Mike Morrison joined as Program Director from WXPN in Philadelphia. Nicole Sandler, formerly with KLOS and The Mark & Brian Show, joined for middays. The station later hired Chuck Moshontz, also from KLOS and paired him with Nicole to do mornings. After the first year, Sandler was promoted to Music Director. Others on the staff included Mimi Chen, Rich Guzmán, Terry Gladstone, Anita Gevinson and Merilee Kelly. The "KSCA Music Hall" (the hallway outside the deejay booth) hosted live performances by dozens of artists, some of whom had their debuts there before going on to superstardom, including the Dave Matthews Band.

The AAA format lasted until midnight on February 5, 1997, when Golden West Broadcasting sold off its last radio property. The last song on "FM 101.9" was "Her Majesty" by The Beatles, which was preceded by a brief monologue from general manager of KSCA, Bill Ward.

===Switch to Spanish-language programming===
KSCA was bought by the Heftel Broadcasting Corporation in February 1997 for $112.5 million. At 12:15 a.m. on February 5, the station signed off the air for about six hours; around 6:15 that evening, following a 12-hour loop of a laugh track, KSCA became "La Nueva 101.9," switching to a Spanish-language Ranchera music format, aimed at Los Angeles' growing Mexican-American population. At the time, Southern California only had a couple of full power FM stations broadcasting in Spanish; KLVE, airing a Latin Soft AC format, and KLAX-FM, which was also broadcasting Regional Mexican music.

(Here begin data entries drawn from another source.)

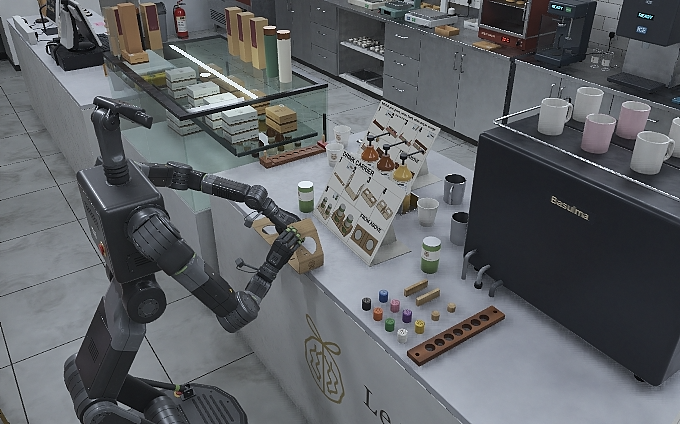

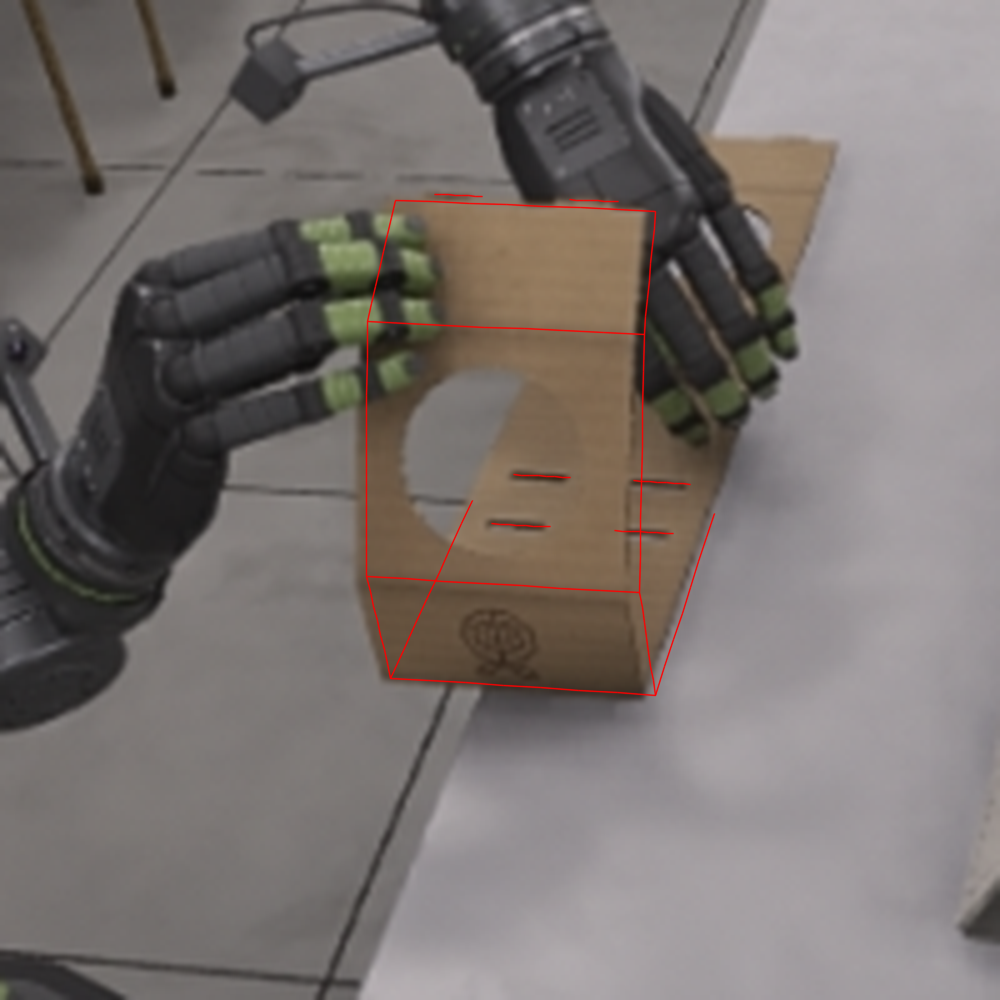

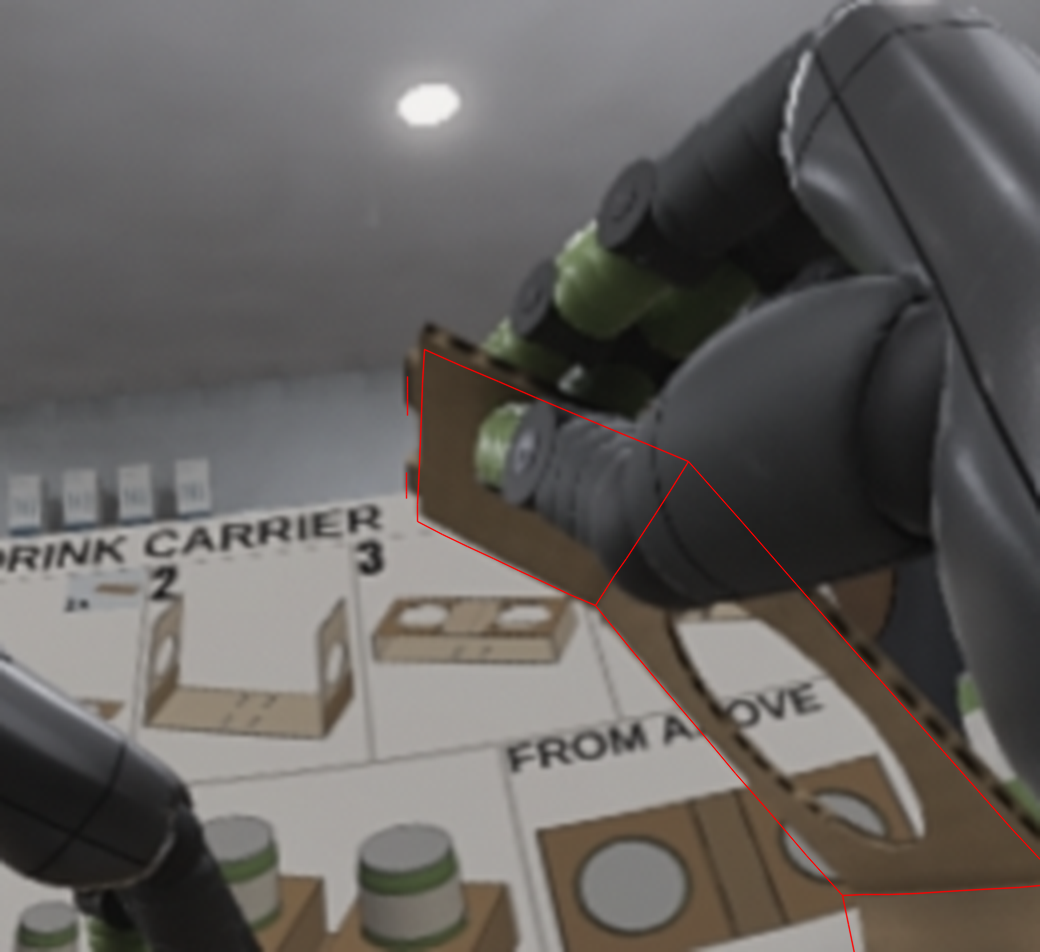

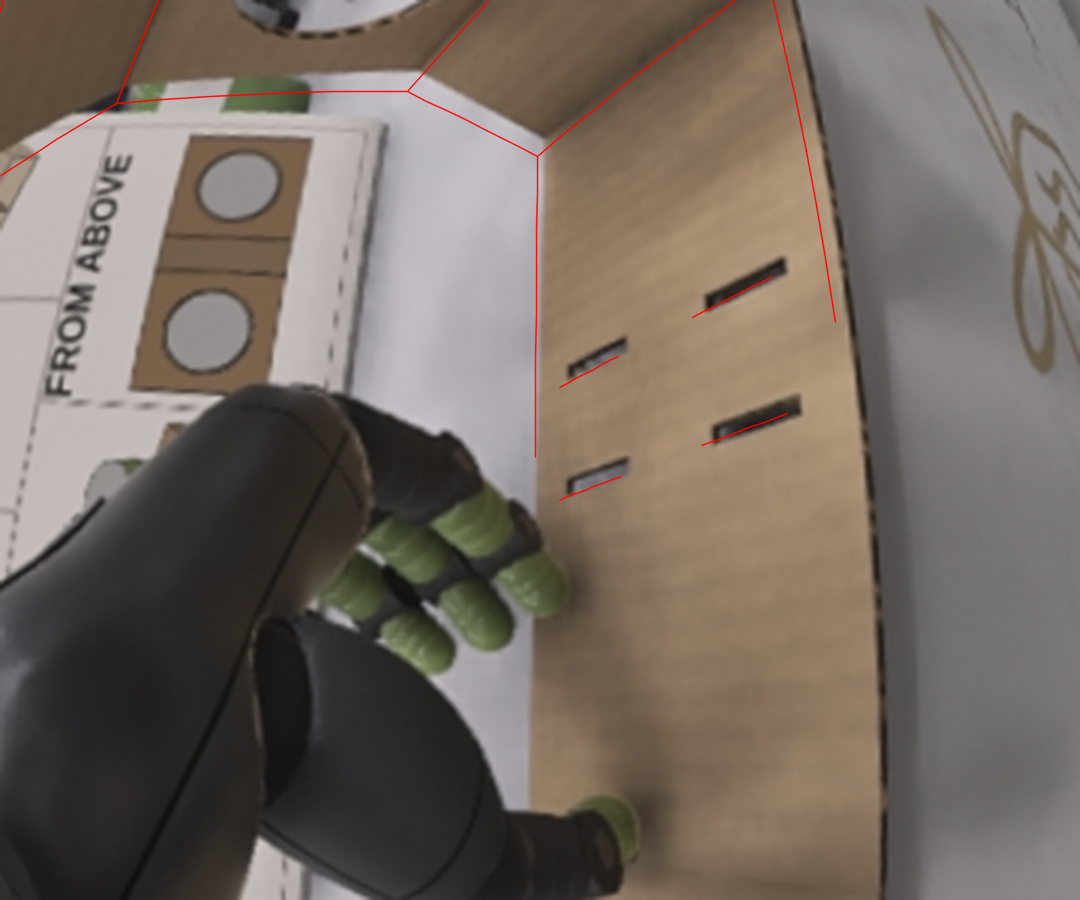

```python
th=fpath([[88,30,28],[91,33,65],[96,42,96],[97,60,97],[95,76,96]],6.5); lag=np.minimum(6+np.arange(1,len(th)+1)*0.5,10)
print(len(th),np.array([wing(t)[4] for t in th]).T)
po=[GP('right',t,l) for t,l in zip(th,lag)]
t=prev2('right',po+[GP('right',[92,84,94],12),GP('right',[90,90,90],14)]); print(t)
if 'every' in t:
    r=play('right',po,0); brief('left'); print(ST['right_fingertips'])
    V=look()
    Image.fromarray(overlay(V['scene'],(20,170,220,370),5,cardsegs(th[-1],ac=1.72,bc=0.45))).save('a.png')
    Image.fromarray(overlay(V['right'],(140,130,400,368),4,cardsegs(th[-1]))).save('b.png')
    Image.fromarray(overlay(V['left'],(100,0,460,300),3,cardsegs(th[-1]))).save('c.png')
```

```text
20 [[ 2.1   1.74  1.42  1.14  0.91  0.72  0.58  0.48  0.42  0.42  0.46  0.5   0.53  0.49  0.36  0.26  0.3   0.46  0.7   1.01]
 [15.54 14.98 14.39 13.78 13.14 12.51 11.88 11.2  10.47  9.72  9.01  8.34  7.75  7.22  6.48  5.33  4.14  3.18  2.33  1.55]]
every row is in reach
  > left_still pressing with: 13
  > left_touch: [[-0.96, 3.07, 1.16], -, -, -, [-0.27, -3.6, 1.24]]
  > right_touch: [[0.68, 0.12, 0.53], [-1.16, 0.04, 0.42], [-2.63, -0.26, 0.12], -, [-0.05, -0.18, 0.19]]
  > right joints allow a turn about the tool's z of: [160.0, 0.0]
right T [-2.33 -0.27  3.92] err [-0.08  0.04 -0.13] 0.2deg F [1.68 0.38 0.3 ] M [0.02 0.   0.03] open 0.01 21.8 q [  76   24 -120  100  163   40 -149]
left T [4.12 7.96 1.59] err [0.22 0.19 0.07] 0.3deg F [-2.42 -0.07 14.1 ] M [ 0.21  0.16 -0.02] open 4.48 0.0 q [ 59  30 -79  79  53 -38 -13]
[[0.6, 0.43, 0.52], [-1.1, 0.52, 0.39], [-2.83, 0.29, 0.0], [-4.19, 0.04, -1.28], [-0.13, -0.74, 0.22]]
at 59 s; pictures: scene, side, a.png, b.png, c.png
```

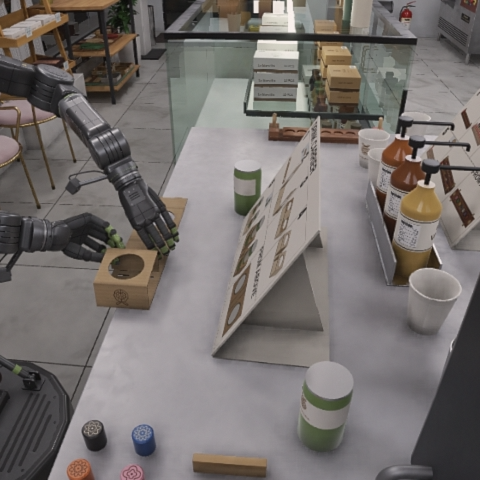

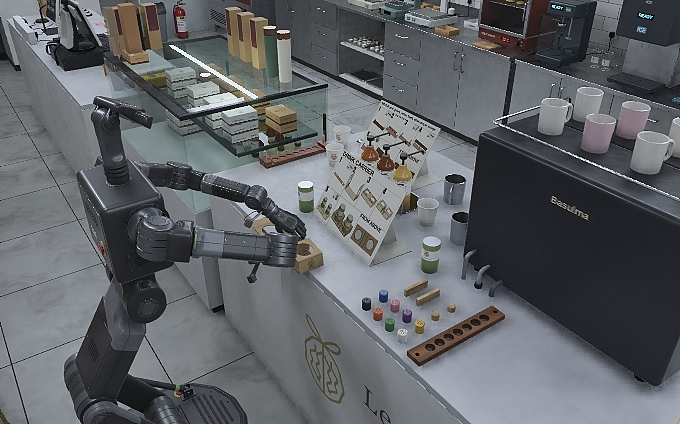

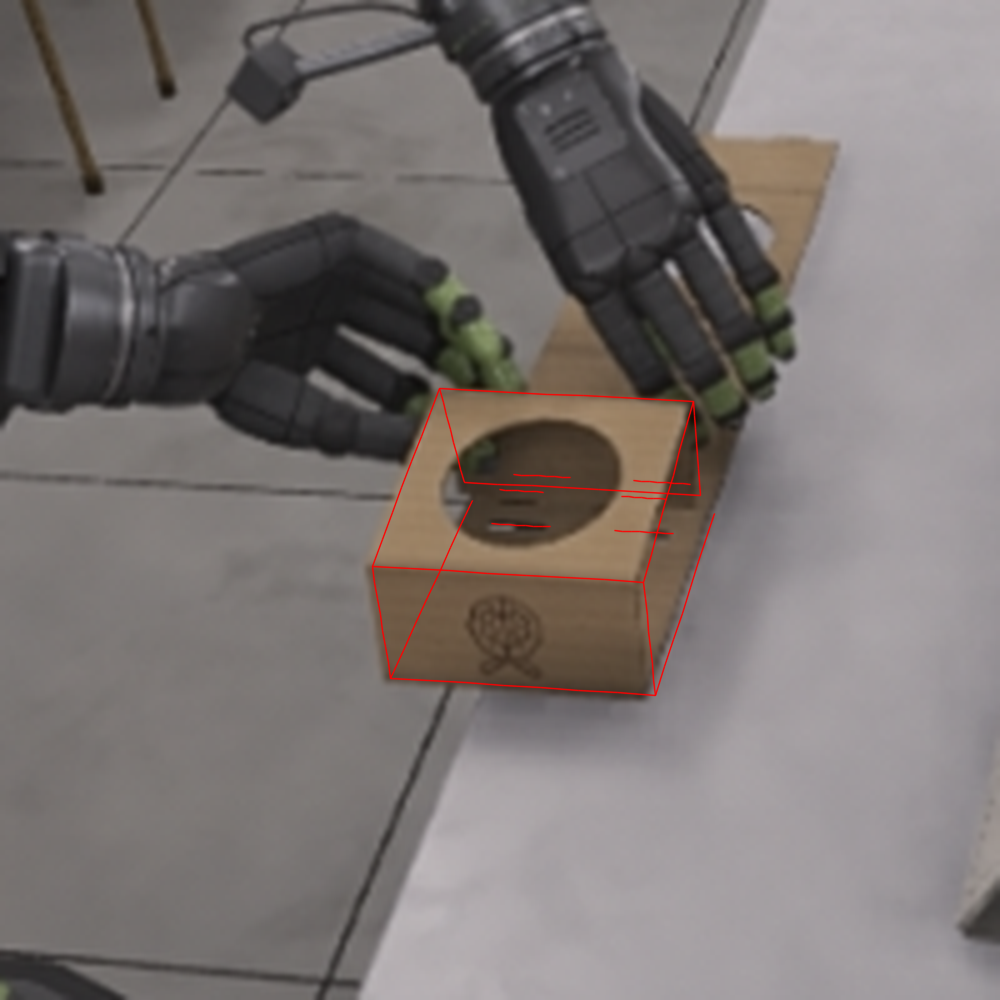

KSCA's morning host, Eddie "Piolín" Sotelo, co-sponsored a large immigration rally in Los Angeles on March 25, 2006, along with other local radio personalities including KLAX's "El Cucuy" Renán Almendaríz. An estimated half-million protesters marched through Downtown Los Angeles. The morning show is now called "El Bueno, La Mala y El Feo" ("The Good, The Bad and The Ugly").

On September 16, 2011, KSCA rebranded as "LA 101.9". On March 1, 2016, the station rebranded again to "Zona MX 101.9". However, KSCA would return to the "LA 101.9" branding. On Sunday February 5, 2023, The Station Would Rebrand To LA Nueva 101.9, A tribute to the station when it first began in February 5, 1997.

In March 2019, KSCA joined the Uforia Audio Network, one of two networks owned by Univision. The current station on air hosts are; El Bueno, La Mala, y El Feo from 4AM-10AM, El Show Del Raton from 10AM-3PM, El Free-Guey Show from 3PM-7PM, Las Repegadas from 7PM-9PM, y DJ Christian from 9PM-12AM.